Permaculturing in Portugal

One family's attempts to live in a more planet-friendly way

Pruning quinces

Waning moon in January. A good time for the winter pruning, especially now the heavy frost of the last week has given way to milder temperatures. Time to give the quinces some serious attention. They are choked with dead wood and the rock hard mummies of last years’ fruit full of overwintering brown rot spores. We lost a lot of fruit to brown rot last year, a legacy of 2009-10’s unusually wet winter and several years of neglect, and we need to bring the trees back to health as well as reduce the substantial reservoir of brown rot spores on the quinta.

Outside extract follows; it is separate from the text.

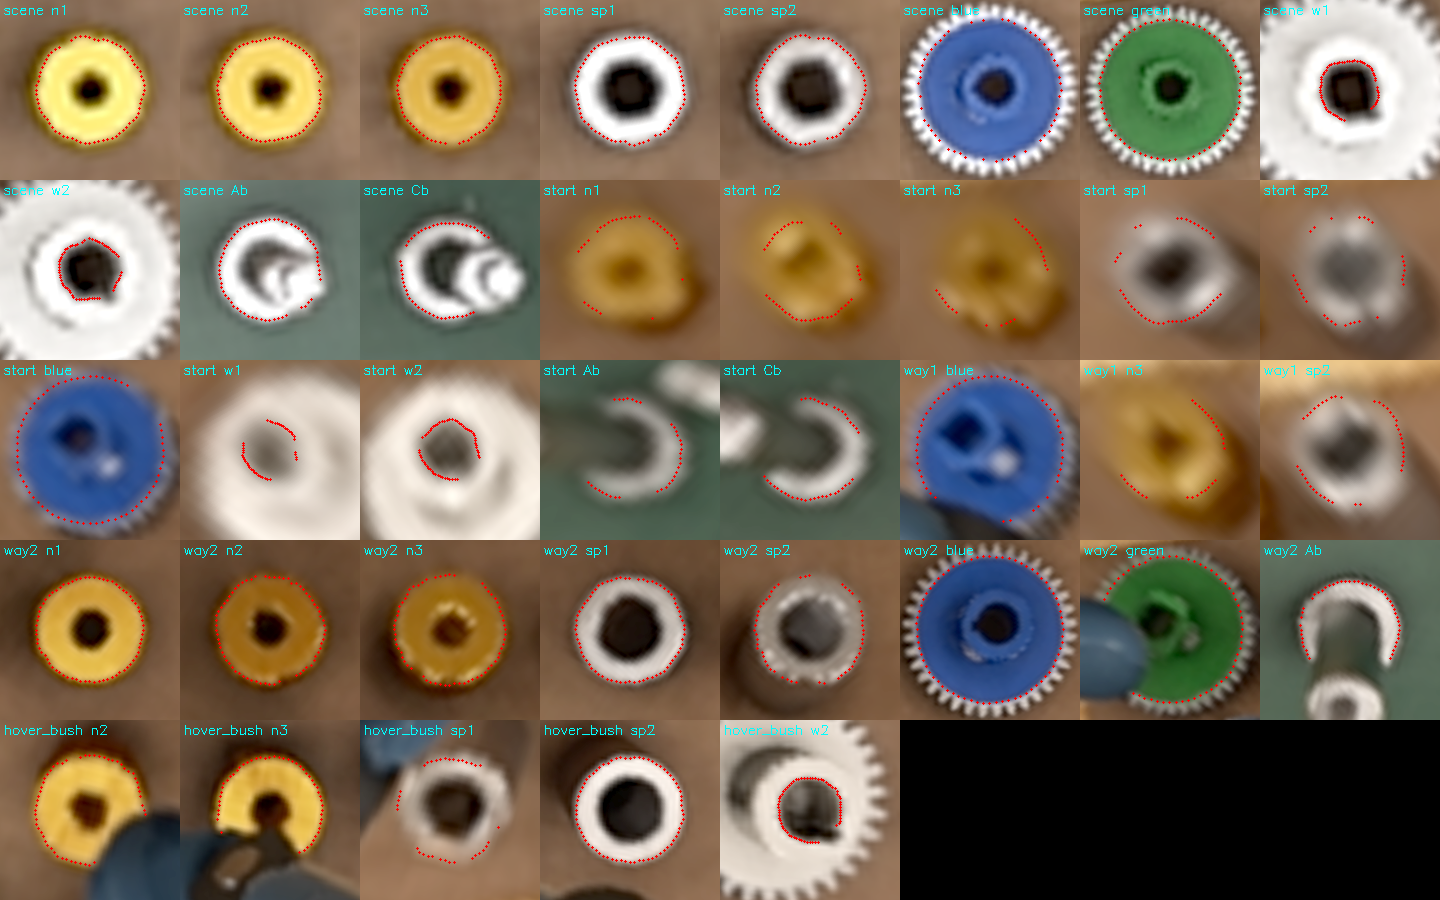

Unpruned quince with fruit 'mummies' containing overwintering brown rot spores

I’m not keen on fruit tree bootcamps – all that regimented uniformity in complete submission to man’s agricultural agenda – but when the tree is too choked for its own health with old, non-productive and dead growth, the bulk of its fruit is too far out of reach to be pickable, and rots on the tree for lack of light and circulating air, then it’s time to intervene.

Left to their own devices, natural ungrafted quinces have more of a shrub or bush-type habit than a tree and will form suckers prolifically, ending up as a thick unruly hedge. Quinces are co-terminous – producing the bulk of their fruit on last year’s new growth – so the cultivation ideal removes suckers to emphasise a single trunk and the tree is pruned to maintain the young wood in a vase shape, allowing plenty of light and air into the centre and keeping fruit within harvestable height.

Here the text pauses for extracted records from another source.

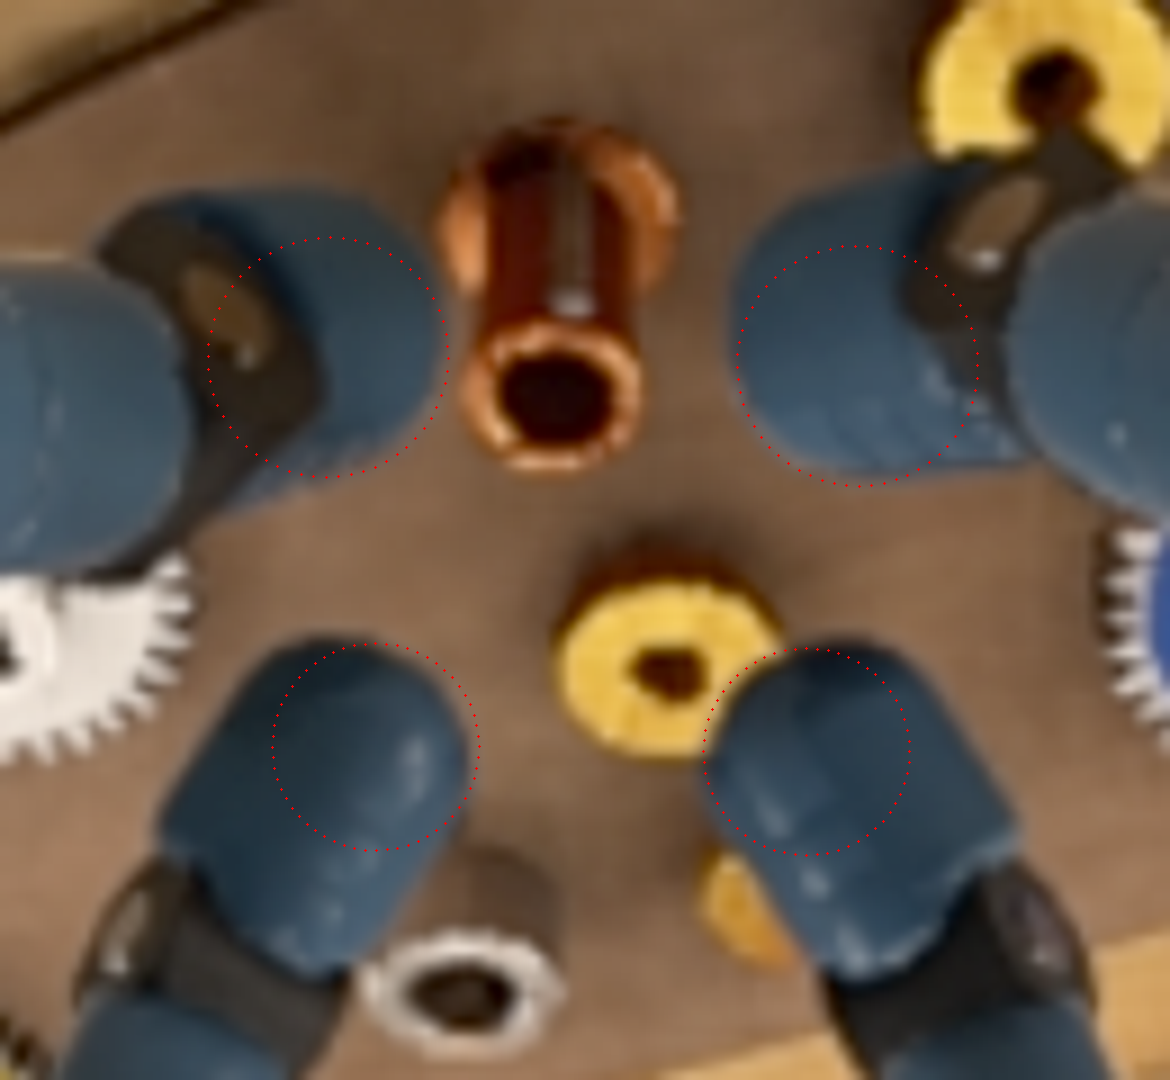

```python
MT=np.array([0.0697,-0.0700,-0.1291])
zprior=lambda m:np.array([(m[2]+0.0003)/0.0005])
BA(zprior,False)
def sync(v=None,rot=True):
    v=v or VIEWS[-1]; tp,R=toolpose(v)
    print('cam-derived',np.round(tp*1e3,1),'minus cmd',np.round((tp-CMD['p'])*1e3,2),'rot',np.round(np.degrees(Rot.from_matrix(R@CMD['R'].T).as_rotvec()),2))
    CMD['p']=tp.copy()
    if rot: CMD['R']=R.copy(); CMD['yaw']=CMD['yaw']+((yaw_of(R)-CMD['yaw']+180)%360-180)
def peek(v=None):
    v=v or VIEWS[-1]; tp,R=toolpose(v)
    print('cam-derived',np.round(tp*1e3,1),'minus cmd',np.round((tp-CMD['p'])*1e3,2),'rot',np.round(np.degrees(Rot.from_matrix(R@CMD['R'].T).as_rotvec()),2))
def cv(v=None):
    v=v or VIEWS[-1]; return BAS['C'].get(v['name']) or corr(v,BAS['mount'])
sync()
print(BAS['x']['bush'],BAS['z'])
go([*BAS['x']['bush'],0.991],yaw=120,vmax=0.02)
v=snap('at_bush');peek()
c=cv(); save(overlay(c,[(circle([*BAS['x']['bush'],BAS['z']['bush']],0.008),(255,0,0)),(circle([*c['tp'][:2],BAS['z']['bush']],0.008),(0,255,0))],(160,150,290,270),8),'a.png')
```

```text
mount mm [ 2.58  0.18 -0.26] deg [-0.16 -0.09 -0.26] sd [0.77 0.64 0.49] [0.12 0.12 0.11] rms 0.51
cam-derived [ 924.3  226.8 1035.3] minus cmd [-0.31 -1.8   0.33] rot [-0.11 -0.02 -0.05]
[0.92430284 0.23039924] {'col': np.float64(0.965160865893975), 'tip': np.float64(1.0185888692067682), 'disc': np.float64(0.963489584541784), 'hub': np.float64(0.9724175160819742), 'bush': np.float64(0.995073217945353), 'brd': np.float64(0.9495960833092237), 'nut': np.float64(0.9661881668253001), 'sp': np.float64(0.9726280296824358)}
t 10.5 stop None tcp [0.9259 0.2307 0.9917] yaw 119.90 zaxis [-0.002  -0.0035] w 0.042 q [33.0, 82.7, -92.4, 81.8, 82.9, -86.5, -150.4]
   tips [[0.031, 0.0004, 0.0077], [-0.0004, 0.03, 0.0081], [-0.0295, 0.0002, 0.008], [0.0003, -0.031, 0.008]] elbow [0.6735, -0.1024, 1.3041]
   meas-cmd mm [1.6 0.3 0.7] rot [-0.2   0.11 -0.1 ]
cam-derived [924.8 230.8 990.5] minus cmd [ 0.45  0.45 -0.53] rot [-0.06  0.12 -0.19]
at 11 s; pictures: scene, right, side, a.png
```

Quinces bushes overwhelmed with brambles and bracken

There’s quinces in there somewhere

Our quinces are a long way from that ideal. Even ‘unruly hedge’ carries a hint of more order than is evident here. They’ve suckered freely in all directions, with new wood growing amidst and around old wood and other trees, creating a tangled mass of stems and branches, and making the removal of the old wood awkward, especially when they’re growing on a steep slope and are also full of brambles, bracken and ivy. Shoots have grown to 4-5m on the drier slopes, but where the ground is moister, are up to 7m. There’s a few years’ worth of pruning work here to get them into a reasonable state and make breathing space for the other trees growing amongst them, so this year I’m going to concentrate mostly on removing dead wood and the cankered branches and fruit ‘mummies’ holding the brown rot spores.